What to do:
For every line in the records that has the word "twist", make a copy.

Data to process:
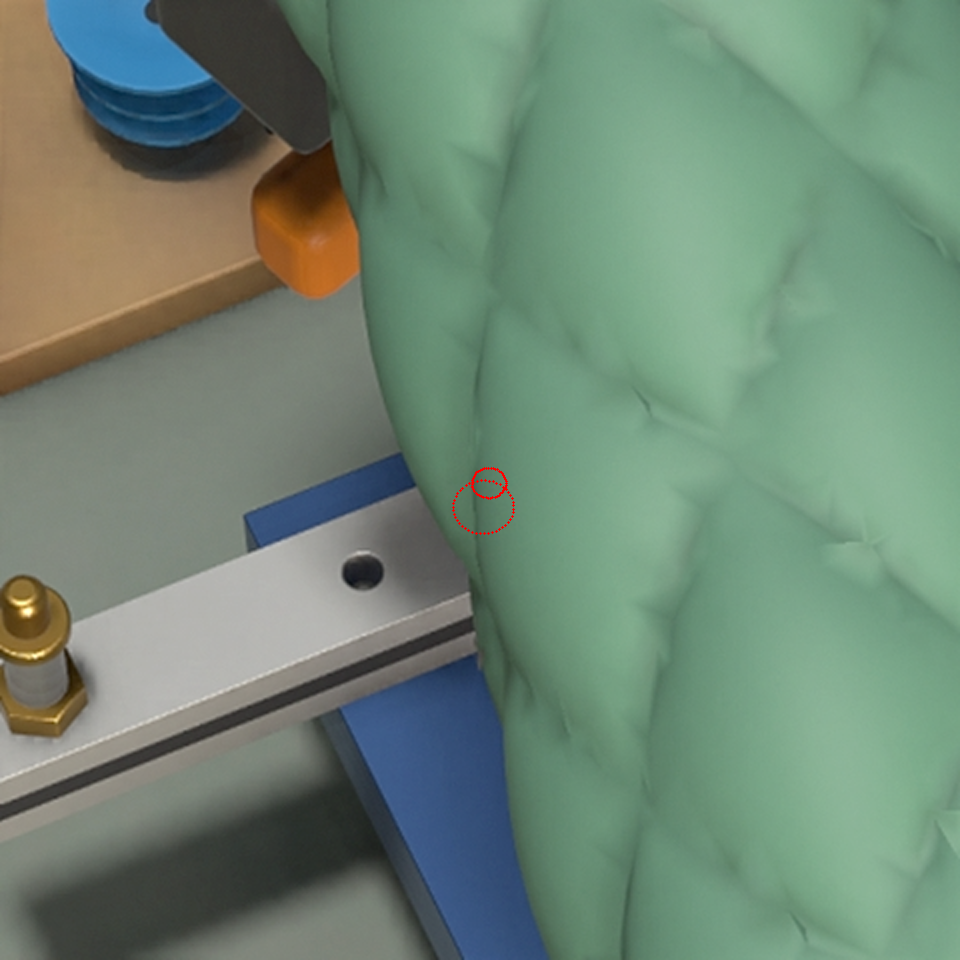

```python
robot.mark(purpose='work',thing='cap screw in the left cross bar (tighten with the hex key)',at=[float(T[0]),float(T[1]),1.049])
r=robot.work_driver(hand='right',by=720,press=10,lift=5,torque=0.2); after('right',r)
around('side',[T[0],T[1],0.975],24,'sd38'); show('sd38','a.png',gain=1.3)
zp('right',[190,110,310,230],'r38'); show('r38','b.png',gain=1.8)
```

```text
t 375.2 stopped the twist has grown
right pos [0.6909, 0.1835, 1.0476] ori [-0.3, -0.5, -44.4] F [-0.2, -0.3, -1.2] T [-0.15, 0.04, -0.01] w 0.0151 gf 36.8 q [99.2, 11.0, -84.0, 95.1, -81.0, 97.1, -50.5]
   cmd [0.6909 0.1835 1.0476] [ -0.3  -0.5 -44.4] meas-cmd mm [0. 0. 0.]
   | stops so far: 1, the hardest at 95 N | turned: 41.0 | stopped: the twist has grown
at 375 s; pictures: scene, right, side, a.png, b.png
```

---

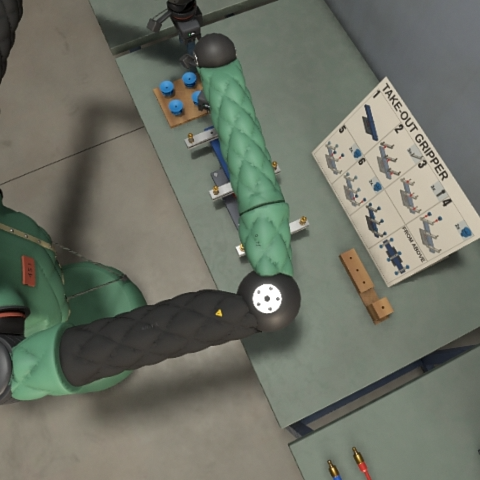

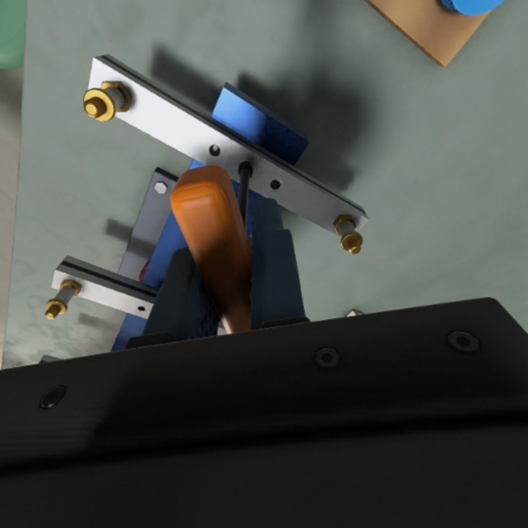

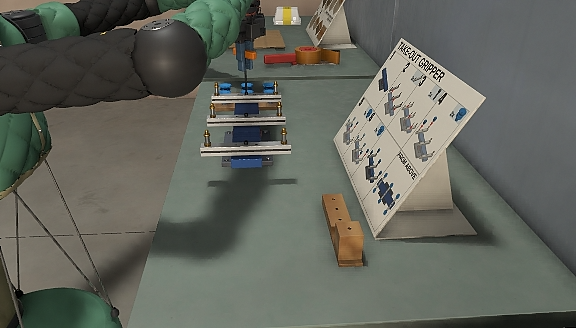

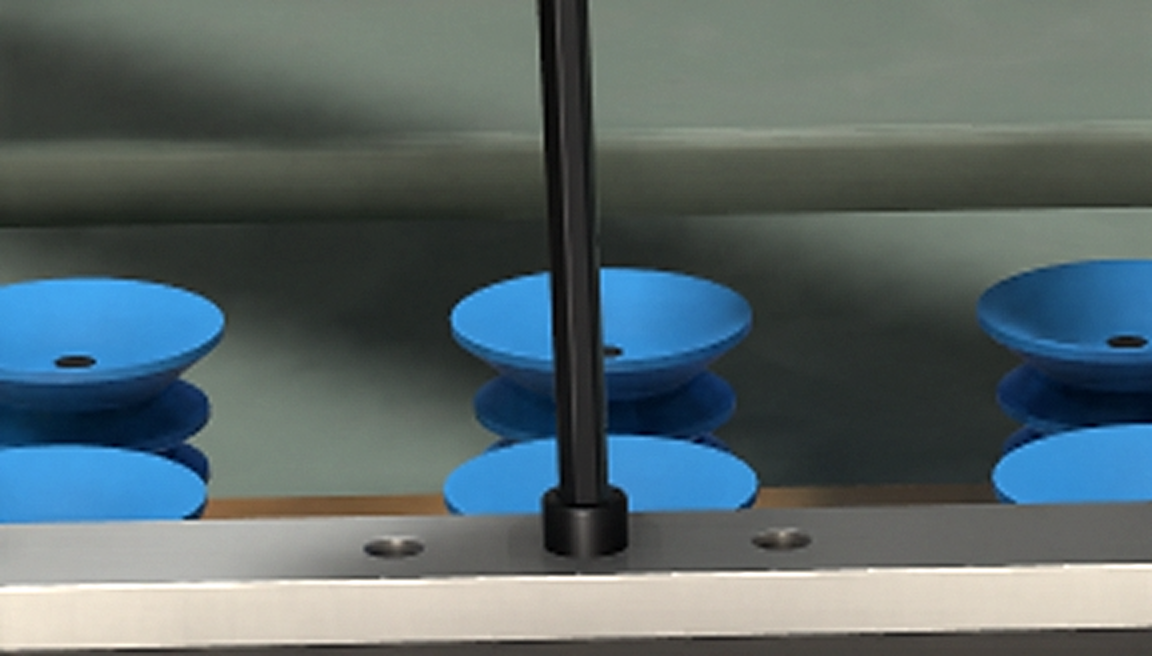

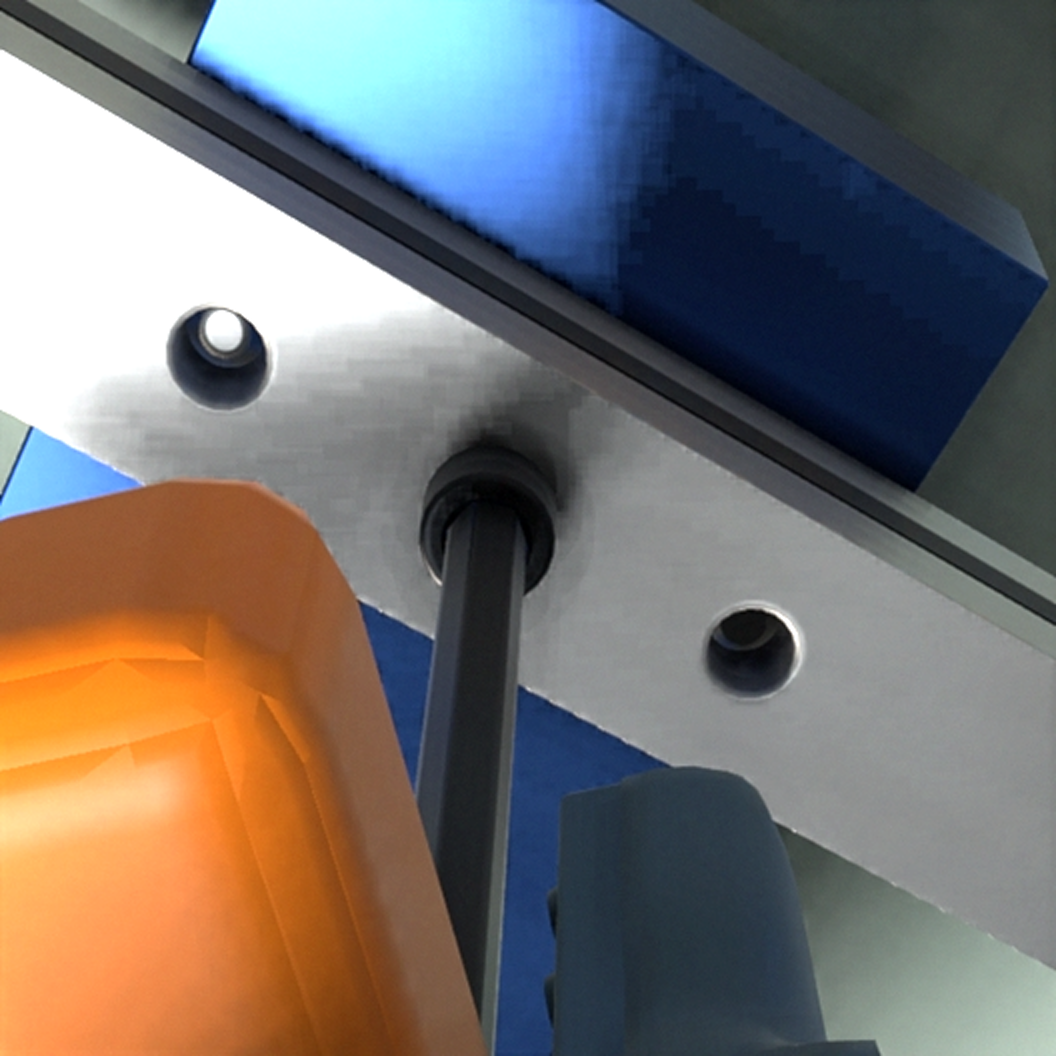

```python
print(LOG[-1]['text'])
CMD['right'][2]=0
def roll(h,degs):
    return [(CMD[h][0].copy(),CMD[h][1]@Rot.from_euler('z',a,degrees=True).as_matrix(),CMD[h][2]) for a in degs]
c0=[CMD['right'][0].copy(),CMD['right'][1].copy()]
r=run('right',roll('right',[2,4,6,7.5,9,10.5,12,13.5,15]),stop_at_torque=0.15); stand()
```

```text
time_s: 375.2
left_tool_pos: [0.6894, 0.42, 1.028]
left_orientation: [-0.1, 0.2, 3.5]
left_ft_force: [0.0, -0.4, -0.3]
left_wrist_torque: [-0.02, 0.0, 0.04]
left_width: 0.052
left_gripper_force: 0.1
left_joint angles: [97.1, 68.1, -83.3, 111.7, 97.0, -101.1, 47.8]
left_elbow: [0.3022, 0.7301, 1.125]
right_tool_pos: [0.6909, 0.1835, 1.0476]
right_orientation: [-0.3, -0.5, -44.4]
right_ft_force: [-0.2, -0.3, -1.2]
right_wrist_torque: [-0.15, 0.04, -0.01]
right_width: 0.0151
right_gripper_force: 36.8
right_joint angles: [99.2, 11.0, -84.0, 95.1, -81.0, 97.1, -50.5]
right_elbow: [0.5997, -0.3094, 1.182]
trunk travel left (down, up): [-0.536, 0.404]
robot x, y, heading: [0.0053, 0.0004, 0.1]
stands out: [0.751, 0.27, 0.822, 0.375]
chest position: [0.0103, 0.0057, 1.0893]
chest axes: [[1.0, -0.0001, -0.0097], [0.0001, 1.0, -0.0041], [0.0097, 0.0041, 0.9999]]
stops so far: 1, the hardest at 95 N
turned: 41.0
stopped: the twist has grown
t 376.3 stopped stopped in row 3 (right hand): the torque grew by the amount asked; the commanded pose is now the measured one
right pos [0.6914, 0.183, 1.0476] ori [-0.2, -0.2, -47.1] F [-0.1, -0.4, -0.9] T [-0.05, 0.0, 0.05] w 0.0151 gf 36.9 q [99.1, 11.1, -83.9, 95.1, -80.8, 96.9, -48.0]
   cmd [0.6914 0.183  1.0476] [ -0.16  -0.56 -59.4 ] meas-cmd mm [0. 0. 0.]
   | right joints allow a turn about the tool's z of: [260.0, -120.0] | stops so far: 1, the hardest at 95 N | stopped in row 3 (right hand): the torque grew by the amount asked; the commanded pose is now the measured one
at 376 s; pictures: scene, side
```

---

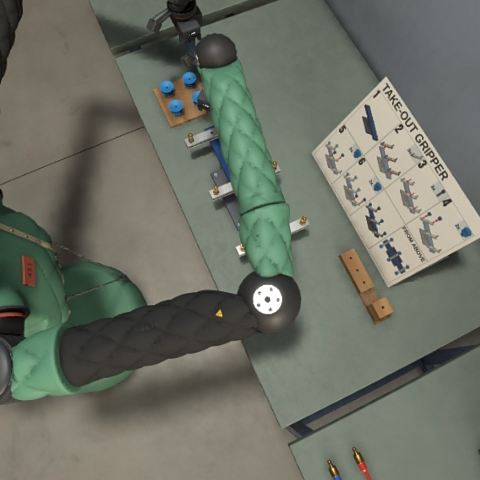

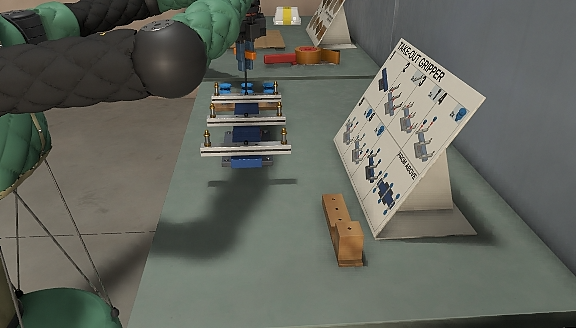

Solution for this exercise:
t 375.2 stopped the twist has grown
   | stops so far: 1, the hardest at 95 N | turned: 41.0 | stopped: the twist has grown
stopped: the twist has grown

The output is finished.